A SAIT grad’s career in the railways | So Good News
What happens in the railways affects all Canadians. If the shelves at Calgary’s grocery and favorite stores are full, you can probably thank a smooth (rail) operator.
Working in rail means you play a critical role in the proper functioning of Canada’s supply chain. The country is heavily dependent on railways to get grain and goods across the country and to port, making trains essential to a strong economy.
Working on the railroad pays you to travel from the Northwest Territories down to New Mexico, and see parts of North America from a completely different perspective.
“Tracks go through forests, mountains, tunnels and places that people driving don’t get to experience,” says Jason Purdy, chair of SAIT’s Railway Conductor certificate program.
A program built for success
Taking the newly revamped 12-week Rail Conductor Certificate will give you the skills you need to succeed as a train conductor. In addition, we connect you to the industry and help you secure a job.
Consider Toni Nicolas, a 2017 graduate, as an example.
She found out about the program through a recruiter, who told her she should consider the certificate to boost her resume. She knew general things about trains and the journeys she wanted to make, but the program taught her what she didn’t know, with a hands-on, hands-on education. Toni learned about train switching and marshalling (how you break up and place the different cars on a train), the physical aspect of the work (there is walking, climbing and heavy lifting involved), how to communicate clearly via radio and the importance of safety. Instruction in the program is combined with real-world examples to highlight reasons for the rulebook.
The benefits of a railroad job
Working in railways has proved beneficial for Toni.
“I will always be grateful that this industry has paid well enough in a job that I really enjoy while being able to support myself and my son much more easily than I would in other fields of work,” she says.
Each and every one of Toni’s classmates was given the opportunity to apply, interview and test for major railway companies such as Canadian National Railway (CN) and Canadian Pacific Railways (CP), many were given job opportunities to pursue upon completion of the program.
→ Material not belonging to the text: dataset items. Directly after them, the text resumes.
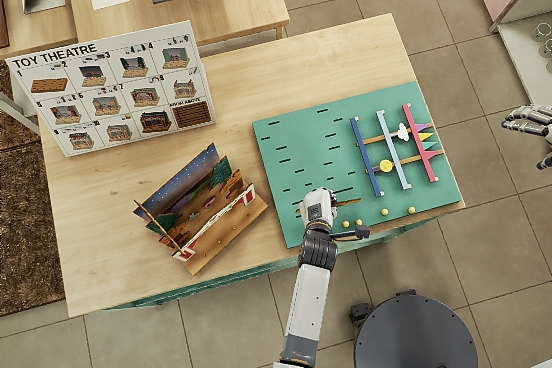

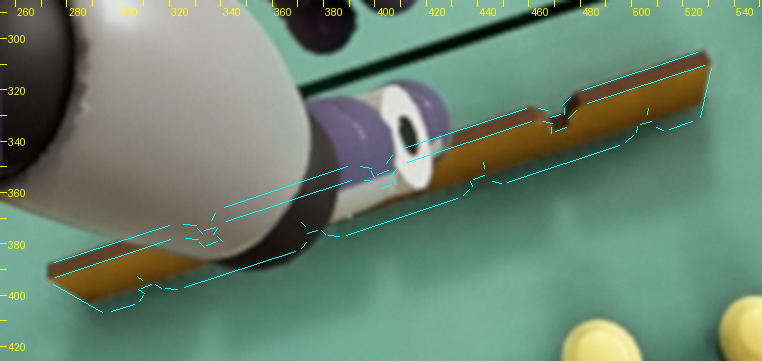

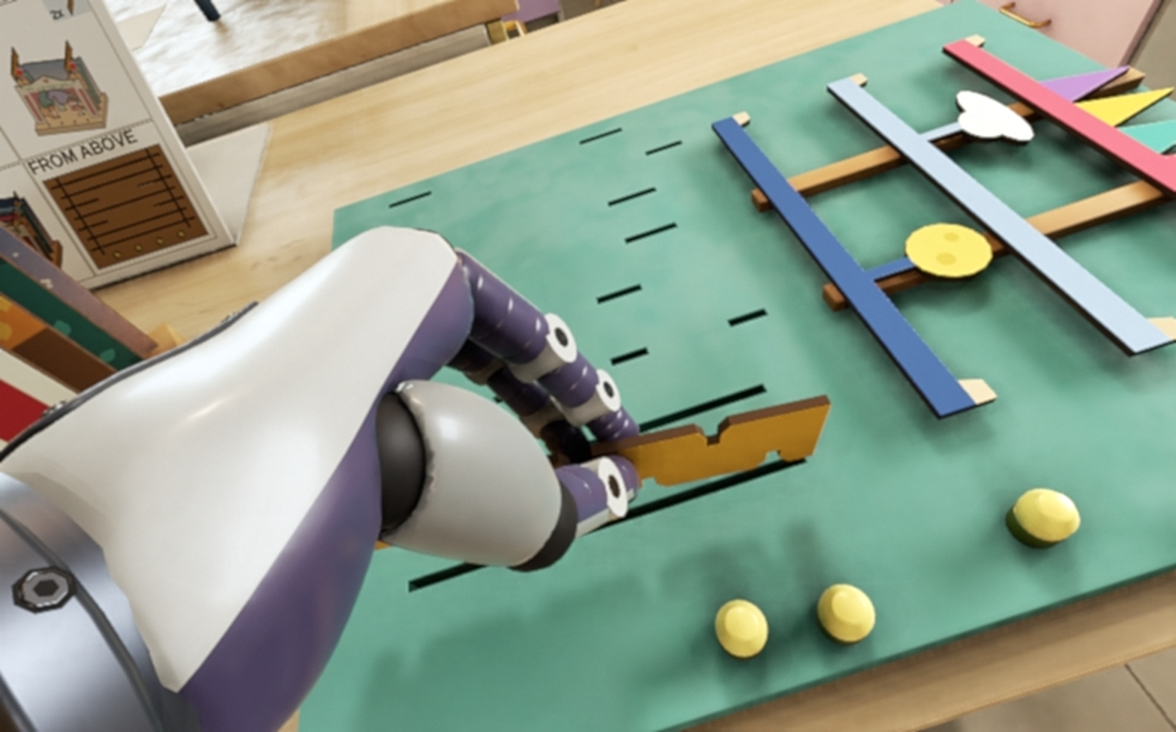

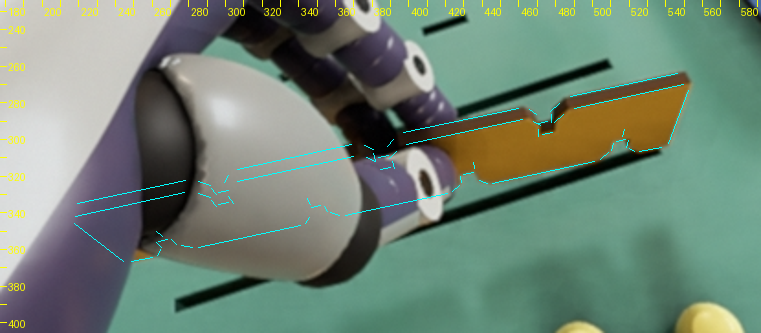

To do well, you have to be someone who can roll with the punches and adapt to changing circumstances, says Toni. You can work at different times every day and in all kinds of weather.
It is also possible to move around to different roles. From changing cars to locomotive maintenance, Toni’s journey has been varied. Over the past three years, her confidence has developed as she has taken on various roles including conductor, train driver and supervisor.
Although she enjoys her job, Toni is also grateful for the balance it helps provide.
“I’m very fortunate to have been employed by a company that allows me to put my family first, so having my schedule align with those around me is a huge priority,” she says. When Toni isn’t at work, she spends it with her family — biking, hiking, or running through backyard sprinklers.
Canada’s growing rail industry
CP recently acquired the Kansas City Southern Railway, expanding service to eastern Canada and US ports. CN also announced a major investment in the provinces of British Columbia ($390 million), Saskatchewan ($185 million), Manitoba ($160 million) and Ontario ($430 million). This growth will also mean more jobs, and the Railway Conductor program provides a foot into those opportunities.